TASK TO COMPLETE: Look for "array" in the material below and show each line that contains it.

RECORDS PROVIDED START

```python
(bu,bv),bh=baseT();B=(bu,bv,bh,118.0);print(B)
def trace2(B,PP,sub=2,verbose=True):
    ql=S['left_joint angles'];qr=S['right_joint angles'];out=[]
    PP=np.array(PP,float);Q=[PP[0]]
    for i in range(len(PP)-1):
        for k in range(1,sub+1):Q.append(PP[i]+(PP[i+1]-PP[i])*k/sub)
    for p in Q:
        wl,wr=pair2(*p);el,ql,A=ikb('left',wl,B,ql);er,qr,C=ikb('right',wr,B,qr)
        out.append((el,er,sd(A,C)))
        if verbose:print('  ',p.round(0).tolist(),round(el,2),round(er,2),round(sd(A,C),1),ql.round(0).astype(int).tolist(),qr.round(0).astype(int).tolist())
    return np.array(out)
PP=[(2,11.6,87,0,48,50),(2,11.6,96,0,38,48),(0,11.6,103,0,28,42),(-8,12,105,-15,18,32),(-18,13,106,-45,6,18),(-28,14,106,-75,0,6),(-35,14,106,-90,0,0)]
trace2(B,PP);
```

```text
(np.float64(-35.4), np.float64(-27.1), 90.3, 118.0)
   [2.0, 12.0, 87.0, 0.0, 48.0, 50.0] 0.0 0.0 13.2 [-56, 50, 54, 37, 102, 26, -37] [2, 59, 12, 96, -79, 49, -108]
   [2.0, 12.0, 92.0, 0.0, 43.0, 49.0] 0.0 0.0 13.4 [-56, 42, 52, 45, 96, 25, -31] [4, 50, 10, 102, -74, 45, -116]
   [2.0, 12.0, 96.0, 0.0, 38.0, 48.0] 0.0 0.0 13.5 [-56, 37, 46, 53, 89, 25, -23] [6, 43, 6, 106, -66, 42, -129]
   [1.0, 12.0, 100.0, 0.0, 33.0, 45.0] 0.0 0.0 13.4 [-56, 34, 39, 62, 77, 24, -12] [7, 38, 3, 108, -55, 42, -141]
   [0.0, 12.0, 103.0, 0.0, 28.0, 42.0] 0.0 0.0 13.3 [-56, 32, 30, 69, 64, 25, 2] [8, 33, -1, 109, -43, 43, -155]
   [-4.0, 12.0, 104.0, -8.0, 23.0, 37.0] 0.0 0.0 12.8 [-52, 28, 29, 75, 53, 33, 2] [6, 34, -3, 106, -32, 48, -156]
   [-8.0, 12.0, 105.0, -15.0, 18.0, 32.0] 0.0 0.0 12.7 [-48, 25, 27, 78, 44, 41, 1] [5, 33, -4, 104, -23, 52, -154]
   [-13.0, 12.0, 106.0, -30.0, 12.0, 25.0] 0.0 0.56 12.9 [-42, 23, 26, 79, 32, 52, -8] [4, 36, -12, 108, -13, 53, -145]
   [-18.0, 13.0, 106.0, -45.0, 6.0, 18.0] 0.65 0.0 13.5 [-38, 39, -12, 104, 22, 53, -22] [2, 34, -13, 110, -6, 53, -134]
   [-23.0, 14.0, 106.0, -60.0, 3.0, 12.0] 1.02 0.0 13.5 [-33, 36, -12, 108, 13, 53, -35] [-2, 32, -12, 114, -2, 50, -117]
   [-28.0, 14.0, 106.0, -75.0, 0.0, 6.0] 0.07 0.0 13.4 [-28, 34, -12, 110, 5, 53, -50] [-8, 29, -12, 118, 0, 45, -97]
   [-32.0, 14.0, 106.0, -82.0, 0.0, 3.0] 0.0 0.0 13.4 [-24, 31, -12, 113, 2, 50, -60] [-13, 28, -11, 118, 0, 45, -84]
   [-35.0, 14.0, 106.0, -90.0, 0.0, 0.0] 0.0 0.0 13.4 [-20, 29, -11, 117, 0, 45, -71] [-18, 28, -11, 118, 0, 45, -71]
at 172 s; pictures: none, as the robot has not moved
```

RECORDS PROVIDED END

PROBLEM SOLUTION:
    PP=np.array(PP,float);Q=[PP[0]]
    return np.array(out)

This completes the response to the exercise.